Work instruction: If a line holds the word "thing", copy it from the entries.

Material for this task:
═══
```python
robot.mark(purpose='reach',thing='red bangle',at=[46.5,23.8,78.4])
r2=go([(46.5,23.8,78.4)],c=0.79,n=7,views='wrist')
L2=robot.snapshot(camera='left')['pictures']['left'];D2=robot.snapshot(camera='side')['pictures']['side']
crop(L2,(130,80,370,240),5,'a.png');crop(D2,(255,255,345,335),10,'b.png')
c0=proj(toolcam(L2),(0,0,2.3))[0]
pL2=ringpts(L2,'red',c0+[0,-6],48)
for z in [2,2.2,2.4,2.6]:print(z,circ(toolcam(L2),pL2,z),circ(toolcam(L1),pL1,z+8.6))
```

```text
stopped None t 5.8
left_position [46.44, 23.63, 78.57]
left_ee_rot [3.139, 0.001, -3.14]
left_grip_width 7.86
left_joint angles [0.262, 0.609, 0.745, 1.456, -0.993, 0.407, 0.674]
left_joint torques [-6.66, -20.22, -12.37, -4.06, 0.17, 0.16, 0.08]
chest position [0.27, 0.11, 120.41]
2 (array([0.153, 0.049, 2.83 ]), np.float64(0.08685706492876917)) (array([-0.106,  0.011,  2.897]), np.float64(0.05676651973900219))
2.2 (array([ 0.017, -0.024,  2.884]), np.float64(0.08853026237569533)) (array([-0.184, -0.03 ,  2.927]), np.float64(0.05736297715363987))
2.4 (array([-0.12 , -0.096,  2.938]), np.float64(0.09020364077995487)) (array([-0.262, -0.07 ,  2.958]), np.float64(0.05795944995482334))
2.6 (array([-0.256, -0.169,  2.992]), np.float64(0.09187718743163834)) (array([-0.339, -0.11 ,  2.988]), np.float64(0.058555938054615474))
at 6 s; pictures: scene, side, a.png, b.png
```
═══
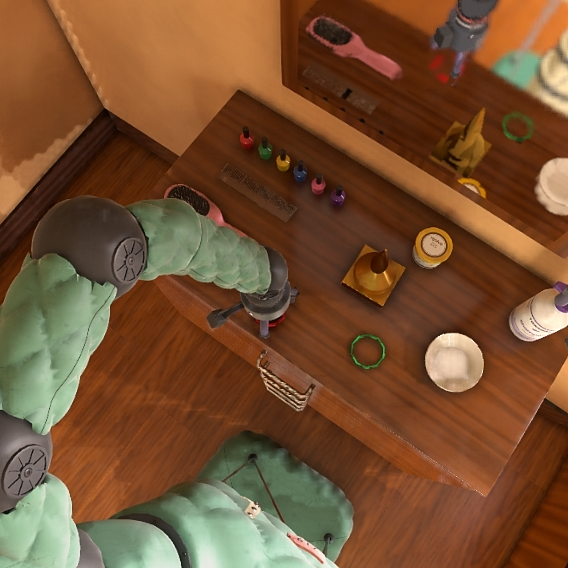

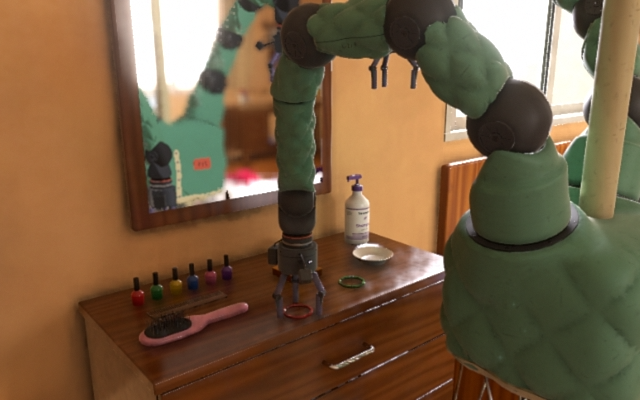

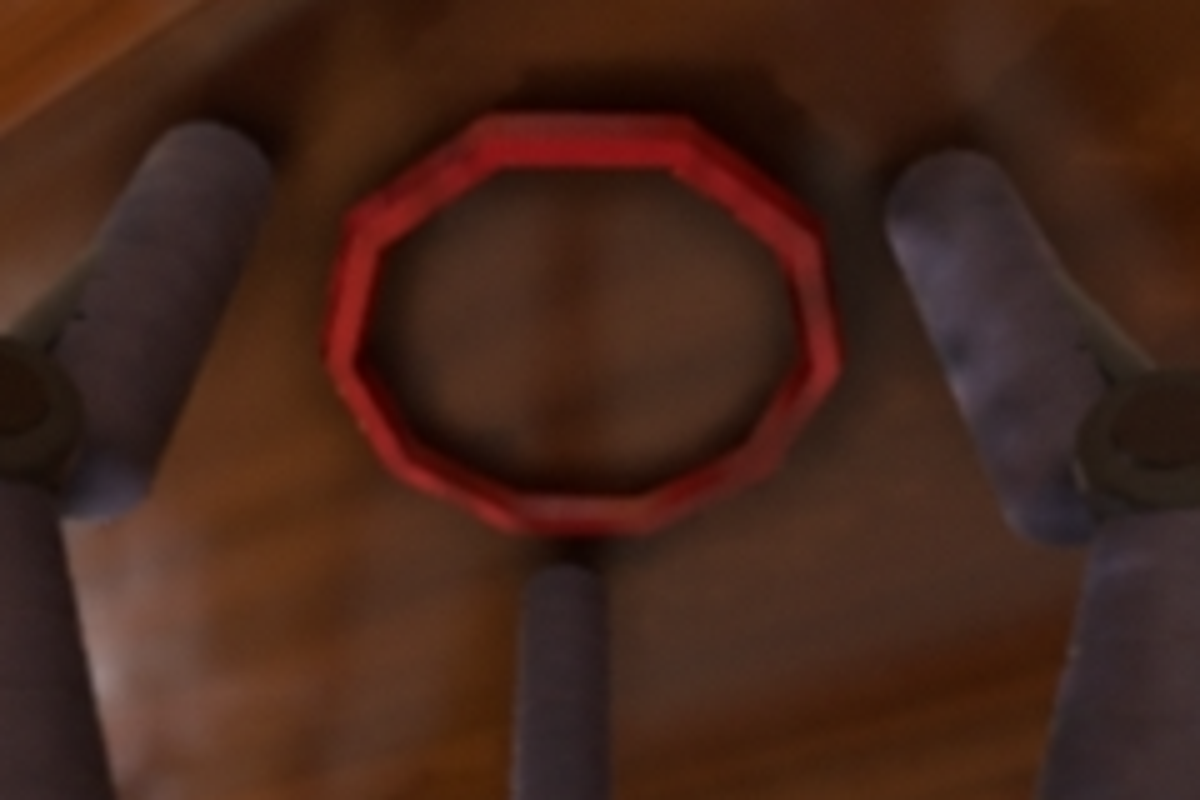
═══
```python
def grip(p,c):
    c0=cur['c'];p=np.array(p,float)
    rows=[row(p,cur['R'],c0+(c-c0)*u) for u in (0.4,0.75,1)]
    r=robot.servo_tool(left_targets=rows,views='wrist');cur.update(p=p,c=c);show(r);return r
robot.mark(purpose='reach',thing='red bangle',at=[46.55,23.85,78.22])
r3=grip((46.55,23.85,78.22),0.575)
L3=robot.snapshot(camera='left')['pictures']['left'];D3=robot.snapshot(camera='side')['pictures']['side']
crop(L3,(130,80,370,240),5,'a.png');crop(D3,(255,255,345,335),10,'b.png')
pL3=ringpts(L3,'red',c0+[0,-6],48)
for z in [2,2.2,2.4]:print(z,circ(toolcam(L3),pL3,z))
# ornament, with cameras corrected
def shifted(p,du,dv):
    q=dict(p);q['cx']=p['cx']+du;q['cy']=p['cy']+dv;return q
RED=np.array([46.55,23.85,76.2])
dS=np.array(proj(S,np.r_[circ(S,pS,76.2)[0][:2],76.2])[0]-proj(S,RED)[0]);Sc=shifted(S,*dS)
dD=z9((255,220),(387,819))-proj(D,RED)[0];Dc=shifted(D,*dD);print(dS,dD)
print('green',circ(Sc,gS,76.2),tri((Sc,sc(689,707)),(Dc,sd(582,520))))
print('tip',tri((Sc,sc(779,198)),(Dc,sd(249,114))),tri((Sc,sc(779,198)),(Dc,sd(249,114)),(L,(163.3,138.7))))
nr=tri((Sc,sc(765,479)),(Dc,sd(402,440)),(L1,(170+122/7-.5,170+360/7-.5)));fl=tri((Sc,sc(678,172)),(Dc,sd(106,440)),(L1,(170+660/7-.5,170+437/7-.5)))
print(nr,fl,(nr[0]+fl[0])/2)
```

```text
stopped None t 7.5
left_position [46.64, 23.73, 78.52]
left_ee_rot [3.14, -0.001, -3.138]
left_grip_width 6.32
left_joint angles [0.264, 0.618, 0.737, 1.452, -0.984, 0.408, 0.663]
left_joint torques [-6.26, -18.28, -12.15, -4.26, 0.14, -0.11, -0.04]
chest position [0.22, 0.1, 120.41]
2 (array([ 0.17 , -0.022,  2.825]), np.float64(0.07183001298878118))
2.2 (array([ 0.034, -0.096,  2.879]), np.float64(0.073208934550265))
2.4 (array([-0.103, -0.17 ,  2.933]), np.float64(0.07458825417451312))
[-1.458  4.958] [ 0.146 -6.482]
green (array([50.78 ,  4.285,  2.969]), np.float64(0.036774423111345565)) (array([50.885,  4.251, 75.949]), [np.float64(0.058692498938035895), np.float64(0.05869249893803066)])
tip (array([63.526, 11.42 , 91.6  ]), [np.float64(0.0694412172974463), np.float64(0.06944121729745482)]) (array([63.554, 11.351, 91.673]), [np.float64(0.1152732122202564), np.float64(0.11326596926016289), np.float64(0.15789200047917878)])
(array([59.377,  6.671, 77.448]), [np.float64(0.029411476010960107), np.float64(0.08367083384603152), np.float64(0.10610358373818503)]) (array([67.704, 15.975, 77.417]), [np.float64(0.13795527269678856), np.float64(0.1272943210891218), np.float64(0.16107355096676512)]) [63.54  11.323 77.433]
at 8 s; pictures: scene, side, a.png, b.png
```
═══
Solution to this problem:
robot.mark(purpose='reach',thing='red bangle',at=[46.5,23.8,78.4])
robot.mark(purpose='reach',thing='red bangle',at=[46.55,23.85,78.22])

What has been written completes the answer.